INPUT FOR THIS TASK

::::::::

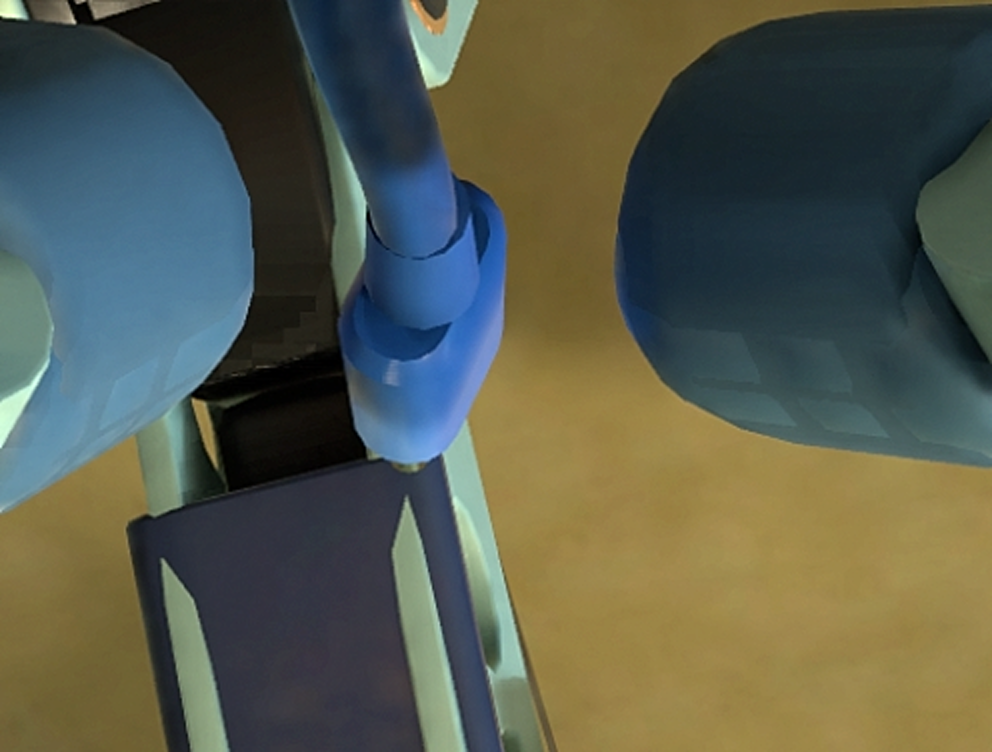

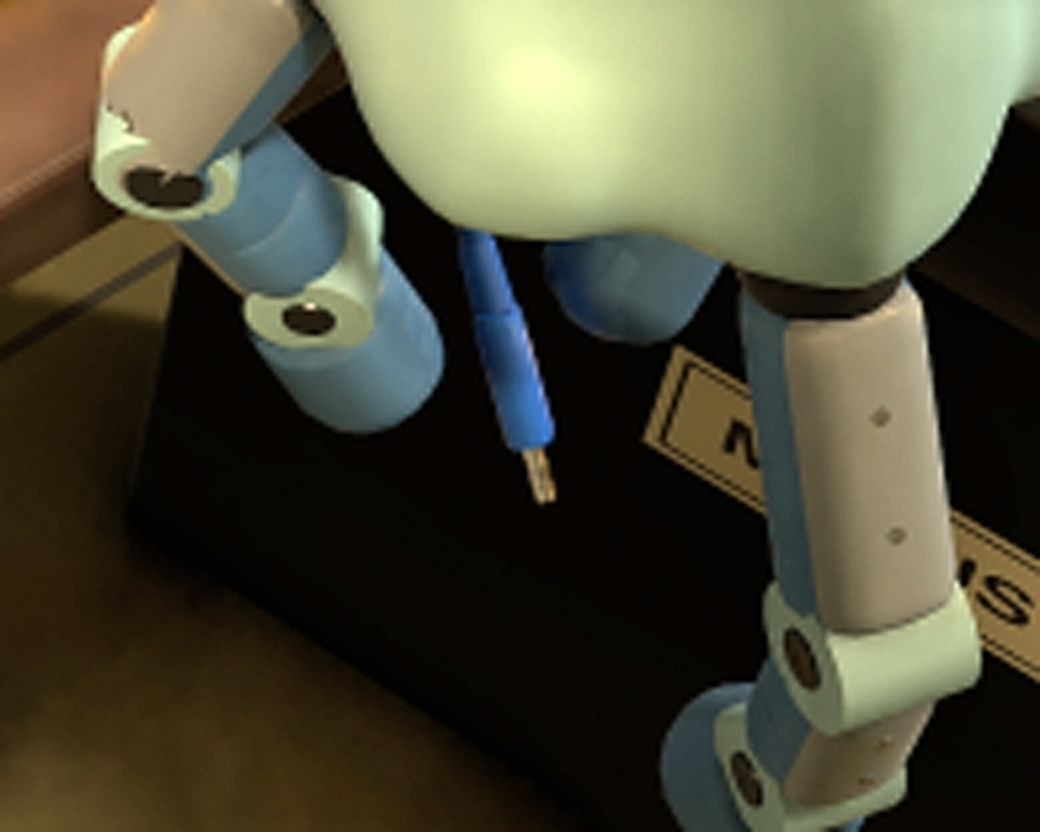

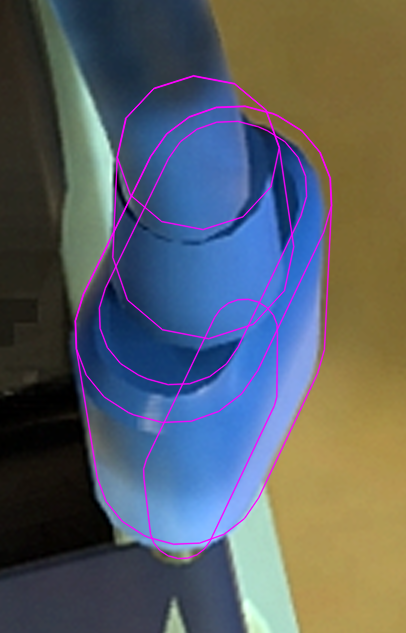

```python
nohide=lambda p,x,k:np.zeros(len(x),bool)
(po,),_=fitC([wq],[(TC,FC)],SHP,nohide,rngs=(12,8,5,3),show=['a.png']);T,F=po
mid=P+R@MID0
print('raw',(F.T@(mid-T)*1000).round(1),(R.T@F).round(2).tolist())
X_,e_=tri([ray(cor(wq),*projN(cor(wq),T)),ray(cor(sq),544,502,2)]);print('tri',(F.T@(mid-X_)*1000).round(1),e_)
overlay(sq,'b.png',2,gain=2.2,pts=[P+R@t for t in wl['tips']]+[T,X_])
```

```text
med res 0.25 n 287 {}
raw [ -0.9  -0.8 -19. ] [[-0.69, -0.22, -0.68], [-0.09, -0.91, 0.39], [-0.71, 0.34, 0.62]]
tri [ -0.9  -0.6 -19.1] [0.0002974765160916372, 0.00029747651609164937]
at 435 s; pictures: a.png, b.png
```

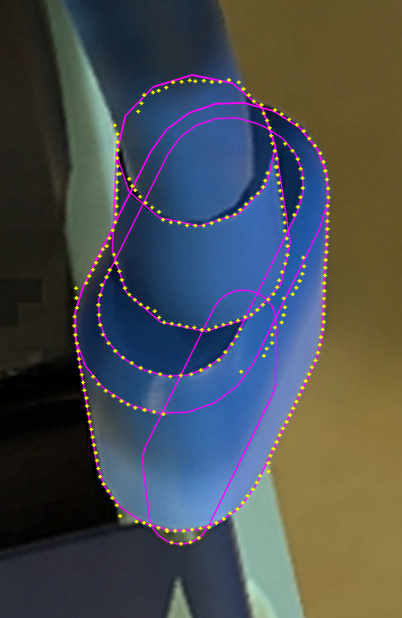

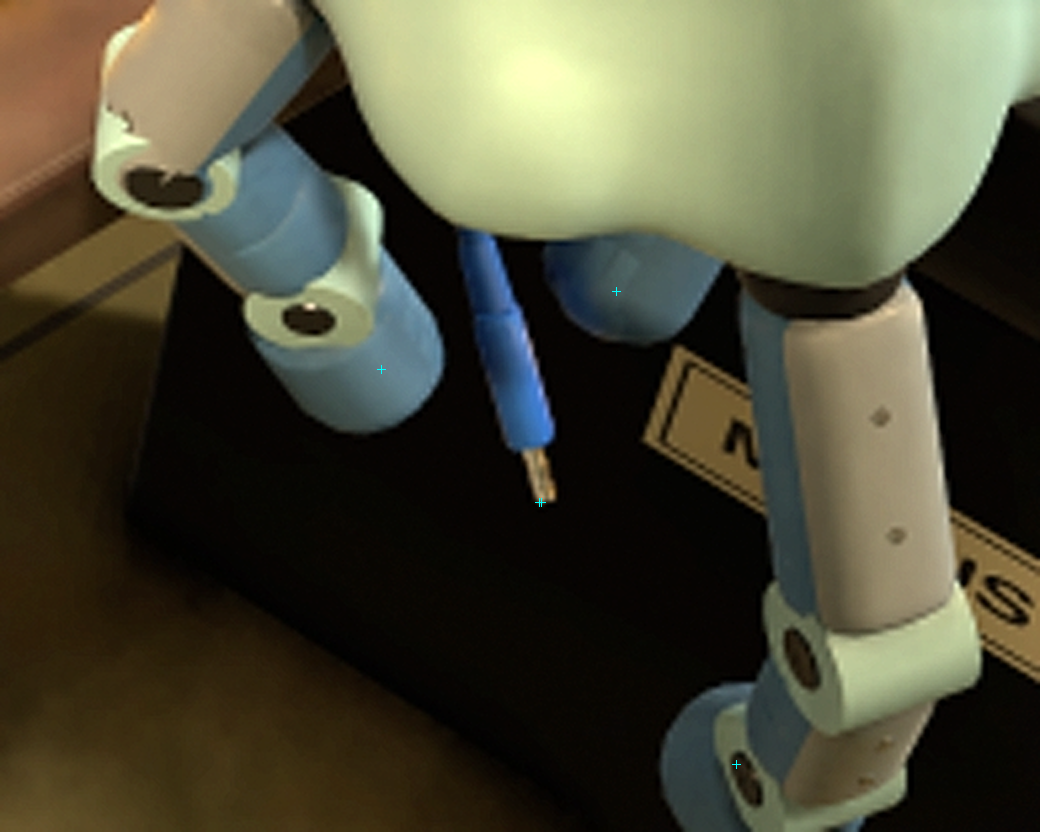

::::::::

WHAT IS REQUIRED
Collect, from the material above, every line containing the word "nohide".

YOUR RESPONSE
nohide=lambda p,x,k:np.zeros(len(x),bool)
(po,),_=fitC([wq],[(TC,FC)],SHP,nohide,rngs=(12,8,5,3),show=['a.png']);T,F=po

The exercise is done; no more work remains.